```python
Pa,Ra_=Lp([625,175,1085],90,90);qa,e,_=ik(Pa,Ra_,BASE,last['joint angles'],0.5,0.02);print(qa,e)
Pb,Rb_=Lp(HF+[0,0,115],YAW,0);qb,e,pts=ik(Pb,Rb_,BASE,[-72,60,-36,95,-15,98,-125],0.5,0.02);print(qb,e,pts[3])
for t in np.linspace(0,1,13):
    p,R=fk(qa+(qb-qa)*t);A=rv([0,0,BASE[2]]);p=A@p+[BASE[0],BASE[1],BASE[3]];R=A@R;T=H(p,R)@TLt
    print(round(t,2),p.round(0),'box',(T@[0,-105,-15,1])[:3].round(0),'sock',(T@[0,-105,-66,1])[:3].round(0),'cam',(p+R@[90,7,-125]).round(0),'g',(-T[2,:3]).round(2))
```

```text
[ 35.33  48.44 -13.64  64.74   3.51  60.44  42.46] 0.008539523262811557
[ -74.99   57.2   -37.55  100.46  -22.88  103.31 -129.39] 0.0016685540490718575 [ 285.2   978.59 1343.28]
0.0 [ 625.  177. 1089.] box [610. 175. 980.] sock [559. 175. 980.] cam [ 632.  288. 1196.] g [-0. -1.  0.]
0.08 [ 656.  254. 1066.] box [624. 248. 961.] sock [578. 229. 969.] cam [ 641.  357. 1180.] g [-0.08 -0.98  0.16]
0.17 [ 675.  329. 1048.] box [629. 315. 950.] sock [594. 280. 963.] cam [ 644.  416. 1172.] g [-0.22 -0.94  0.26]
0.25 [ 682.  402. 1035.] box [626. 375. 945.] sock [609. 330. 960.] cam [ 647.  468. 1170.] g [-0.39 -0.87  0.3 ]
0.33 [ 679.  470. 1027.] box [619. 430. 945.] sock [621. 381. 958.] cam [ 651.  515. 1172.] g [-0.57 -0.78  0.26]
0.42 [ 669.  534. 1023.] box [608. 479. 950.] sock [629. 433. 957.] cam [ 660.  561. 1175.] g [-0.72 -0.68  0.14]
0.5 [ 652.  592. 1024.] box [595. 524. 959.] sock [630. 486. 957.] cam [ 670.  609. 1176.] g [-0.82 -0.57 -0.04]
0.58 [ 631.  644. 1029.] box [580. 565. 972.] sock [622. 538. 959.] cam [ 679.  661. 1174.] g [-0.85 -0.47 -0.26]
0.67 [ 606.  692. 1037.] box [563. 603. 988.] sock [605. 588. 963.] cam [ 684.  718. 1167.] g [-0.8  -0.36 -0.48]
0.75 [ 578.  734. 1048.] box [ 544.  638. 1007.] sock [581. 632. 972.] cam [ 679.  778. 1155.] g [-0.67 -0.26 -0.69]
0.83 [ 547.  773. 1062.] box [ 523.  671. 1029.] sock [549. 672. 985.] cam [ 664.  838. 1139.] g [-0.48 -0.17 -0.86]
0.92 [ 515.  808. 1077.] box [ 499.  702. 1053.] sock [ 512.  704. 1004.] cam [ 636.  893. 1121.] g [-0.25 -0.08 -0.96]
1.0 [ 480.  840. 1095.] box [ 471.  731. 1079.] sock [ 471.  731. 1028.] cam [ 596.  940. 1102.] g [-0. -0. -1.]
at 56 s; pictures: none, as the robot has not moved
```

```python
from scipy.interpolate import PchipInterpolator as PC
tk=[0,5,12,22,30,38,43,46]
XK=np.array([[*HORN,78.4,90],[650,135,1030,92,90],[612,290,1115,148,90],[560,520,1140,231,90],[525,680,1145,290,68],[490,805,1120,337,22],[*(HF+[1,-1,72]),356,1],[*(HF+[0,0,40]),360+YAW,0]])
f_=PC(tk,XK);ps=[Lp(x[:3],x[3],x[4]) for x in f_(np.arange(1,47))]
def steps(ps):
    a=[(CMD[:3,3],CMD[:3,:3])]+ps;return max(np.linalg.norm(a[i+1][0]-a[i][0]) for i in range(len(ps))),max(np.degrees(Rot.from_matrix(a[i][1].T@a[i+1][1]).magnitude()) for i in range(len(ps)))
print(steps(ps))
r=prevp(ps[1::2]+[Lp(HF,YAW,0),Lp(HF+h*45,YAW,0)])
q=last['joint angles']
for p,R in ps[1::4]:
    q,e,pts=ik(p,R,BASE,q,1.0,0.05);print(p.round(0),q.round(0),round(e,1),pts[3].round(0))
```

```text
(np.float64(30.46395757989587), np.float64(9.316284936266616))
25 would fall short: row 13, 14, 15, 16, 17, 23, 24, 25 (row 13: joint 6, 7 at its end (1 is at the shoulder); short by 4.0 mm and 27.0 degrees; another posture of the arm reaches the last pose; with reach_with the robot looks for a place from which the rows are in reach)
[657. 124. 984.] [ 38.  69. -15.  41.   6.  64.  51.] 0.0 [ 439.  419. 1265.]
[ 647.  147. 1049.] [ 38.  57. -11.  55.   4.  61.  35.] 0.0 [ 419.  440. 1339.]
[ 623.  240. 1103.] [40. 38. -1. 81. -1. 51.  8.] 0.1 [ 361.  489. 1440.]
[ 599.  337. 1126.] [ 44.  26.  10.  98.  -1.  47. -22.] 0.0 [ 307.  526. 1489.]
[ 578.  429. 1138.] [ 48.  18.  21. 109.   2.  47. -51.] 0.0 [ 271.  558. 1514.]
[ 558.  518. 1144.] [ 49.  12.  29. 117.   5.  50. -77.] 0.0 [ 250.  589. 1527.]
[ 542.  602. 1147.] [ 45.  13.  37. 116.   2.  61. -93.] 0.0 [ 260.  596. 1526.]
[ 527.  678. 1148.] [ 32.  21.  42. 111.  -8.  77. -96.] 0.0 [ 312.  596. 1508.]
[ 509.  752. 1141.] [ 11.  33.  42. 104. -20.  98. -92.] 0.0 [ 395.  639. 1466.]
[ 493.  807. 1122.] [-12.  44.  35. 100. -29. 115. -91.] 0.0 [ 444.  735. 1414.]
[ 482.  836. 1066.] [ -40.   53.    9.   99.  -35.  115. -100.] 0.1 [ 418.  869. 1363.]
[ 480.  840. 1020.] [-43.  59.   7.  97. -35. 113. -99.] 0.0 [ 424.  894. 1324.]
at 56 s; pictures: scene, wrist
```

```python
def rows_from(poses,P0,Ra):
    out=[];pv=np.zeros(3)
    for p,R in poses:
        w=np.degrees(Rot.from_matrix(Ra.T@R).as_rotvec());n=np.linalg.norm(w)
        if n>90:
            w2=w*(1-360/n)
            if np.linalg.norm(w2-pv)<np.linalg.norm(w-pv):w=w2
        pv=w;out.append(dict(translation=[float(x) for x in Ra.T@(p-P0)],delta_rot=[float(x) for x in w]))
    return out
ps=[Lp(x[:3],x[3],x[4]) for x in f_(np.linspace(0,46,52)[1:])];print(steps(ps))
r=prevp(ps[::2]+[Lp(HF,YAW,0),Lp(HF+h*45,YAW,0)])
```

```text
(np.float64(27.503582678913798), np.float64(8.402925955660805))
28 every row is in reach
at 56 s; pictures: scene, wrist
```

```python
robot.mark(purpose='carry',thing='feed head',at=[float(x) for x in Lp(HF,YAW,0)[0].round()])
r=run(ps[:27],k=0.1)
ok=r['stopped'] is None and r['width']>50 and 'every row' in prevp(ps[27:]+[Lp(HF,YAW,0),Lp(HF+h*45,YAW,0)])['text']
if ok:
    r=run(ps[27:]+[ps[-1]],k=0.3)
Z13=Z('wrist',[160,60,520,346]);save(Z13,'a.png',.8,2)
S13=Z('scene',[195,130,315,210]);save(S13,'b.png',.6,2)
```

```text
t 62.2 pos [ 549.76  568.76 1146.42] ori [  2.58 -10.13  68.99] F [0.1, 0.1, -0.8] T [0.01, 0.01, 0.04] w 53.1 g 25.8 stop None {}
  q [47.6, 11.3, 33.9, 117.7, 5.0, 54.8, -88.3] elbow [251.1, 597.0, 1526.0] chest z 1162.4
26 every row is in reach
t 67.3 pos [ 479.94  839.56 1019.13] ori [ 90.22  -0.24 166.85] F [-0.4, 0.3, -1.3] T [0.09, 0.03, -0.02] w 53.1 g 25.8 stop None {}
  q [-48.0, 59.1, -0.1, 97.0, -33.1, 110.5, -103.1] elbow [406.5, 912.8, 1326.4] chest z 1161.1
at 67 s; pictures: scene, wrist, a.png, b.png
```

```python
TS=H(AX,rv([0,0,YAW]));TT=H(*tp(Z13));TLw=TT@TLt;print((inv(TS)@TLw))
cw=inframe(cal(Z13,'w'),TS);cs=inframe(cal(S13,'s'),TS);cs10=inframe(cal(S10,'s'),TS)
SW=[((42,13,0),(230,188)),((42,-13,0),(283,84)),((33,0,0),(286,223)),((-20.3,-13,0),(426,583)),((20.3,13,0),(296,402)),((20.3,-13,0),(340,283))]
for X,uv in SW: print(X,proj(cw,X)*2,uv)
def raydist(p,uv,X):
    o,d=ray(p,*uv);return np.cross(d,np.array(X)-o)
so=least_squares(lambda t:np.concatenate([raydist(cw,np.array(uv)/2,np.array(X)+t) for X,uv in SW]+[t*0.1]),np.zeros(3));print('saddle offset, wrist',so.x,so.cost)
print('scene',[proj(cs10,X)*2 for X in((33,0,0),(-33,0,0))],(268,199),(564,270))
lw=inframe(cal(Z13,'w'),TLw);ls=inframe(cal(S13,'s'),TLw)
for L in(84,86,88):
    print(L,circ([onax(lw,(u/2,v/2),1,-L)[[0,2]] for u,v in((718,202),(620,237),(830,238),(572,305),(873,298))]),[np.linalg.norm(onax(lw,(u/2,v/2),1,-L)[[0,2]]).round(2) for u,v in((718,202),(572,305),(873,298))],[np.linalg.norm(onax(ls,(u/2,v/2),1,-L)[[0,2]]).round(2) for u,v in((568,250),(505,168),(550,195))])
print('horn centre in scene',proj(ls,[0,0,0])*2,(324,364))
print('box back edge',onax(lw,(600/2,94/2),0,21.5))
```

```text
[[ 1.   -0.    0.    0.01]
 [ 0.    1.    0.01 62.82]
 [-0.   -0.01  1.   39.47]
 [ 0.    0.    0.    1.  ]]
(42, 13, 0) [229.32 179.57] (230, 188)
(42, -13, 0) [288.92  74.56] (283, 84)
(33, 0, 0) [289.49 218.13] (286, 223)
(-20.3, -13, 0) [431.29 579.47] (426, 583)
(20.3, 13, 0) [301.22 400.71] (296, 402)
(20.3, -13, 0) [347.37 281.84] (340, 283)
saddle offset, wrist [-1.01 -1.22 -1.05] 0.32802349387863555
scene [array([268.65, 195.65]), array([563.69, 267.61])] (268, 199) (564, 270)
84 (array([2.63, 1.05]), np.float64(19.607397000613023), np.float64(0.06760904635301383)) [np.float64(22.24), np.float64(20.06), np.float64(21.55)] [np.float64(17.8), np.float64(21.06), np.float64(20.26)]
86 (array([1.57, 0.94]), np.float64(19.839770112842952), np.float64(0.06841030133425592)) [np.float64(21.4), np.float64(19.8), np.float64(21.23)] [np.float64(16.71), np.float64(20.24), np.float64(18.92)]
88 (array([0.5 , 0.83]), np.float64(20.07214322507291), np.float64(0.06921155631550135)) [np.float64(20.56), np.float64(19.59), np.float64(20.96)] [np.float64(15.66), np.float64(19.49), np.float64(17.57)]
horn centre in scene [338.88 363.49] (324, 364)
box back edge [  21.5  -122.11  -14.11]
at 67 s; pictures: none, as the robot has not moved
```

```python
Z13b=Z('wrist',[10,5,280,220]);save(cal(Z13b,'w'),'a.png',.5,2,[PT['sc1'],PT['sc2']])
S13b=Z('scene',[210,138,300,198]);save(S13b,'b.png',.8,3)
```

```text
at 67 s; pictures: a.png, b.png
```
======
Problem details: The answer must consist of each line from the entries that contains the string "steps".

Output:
def steps(ps):
print(steps(ps))
ps=[Lp(x[:3],x[3],x[4]) for x in f_(np.linspace(0,46,52)[1:])];print(steps(ps))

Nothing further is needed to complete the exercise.